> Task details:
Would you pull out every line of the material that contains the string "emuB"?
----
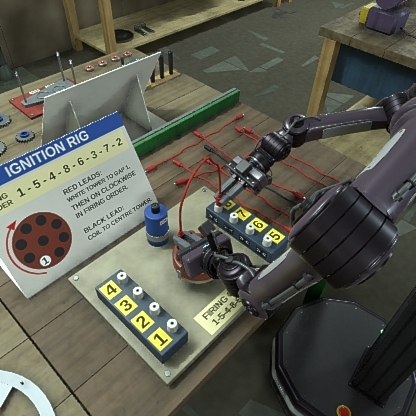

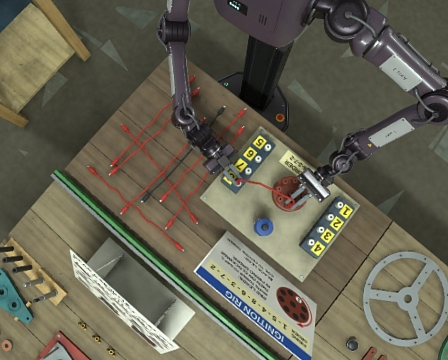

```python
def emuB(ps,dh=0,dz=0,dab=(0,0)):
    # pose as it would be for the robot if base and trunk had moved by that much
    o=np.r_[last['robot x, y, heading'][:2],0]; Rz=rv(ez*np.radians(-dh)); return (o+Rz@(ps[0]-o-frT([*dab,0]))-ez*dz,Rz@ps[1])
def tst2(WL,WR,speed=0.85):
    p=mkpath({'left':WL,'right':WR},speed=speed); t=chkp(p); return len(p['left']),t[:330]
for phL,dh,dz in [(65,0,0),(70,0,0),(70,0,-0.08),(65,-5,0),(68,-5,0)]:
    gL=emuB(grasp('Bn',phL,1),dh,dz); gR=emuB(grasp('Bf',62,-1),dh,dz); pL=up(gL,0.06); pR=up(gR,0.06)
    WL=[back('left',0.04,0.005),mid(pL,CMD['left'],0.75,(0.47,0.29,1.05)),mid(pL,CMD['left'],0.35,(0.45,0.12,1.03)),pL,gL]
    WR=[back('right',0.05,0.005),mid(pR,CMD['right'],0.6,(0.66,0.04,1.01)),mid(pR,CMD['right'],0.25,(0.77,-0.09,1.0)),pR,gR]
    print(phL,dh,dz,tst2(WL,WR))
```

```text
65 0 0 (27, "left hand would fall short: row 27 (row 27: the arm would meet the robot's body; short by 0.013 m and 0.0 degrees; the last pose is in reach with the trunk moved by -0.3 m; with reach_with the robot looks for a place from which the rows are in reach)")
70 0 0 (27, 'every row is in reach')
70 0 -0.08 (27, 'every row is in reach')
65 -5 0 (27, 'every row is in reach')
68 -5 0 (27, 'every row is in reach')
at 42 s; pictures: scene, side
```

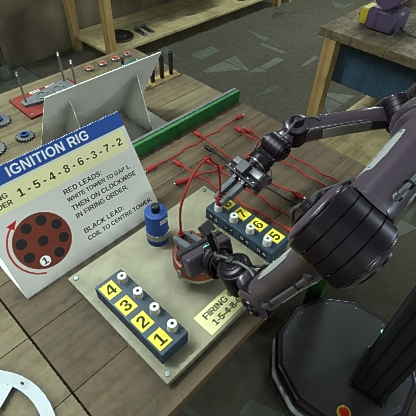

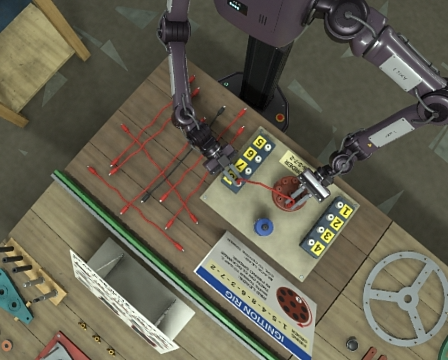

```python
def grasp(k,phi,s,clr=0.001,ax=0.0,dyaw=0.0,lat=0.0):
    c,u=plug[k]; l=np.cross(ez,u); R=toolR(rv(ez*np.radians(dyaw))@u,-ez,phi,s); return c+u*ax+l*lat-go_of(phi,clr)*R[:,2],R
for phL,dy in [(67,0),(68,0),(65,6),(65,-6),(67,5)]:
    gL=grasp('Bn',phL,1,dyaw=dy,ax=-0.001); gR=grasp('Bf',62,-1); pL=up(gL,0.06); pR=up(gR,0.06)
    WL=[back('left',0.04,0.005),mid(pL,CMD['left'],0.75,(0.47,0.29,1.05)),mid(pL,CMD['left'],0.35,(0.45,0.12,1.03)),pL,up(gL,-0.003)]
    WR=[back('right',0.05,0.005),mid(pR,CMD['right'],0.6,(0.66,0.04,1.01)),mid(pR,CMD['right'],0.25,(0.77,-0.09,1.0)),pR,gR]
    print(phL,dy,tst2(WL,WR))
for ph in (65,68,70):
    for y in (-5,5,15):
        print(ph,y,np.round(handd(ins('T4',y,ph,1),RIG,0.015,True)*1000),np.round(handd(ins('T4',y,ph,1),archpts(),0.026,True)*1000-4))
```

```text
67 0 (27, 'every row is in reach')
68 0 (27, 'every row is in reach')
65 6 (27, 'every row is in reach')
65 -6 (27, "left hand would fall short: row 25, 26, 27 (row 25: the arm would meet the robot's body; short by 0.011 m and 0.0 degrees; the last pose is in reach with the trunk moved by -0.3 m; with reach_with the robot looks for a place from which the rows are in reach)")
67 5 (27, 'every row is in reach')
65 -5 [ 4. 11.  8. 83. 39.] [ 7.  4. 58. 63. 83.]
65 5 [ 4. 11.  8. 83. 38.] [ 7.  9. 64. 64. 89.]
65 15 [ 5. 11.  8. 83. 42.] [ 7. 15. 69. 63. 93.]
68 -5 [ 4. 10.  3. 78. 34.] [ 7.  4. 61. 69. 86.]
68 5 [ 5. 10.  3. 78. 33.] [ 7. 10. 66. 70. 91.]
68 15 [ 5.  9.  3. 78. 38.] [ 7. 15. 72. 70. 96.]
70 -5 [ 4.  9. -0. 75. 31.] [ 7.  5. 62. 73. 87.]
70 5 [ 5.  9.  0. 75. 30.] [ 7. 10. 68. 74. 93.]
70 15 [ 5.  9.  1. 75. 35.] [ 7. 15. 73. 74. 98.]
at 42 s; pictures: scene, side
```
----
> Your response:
def emuB(ps,dh=0,dz=0,dab=(0,0)):
    gL=emuB(grasp('Bn',phL,1),dh,dz); gR=emuB(grasp('Bf',62,-1),dh,dz); pL=up(gL,0.06); pR=up(gR,0.06)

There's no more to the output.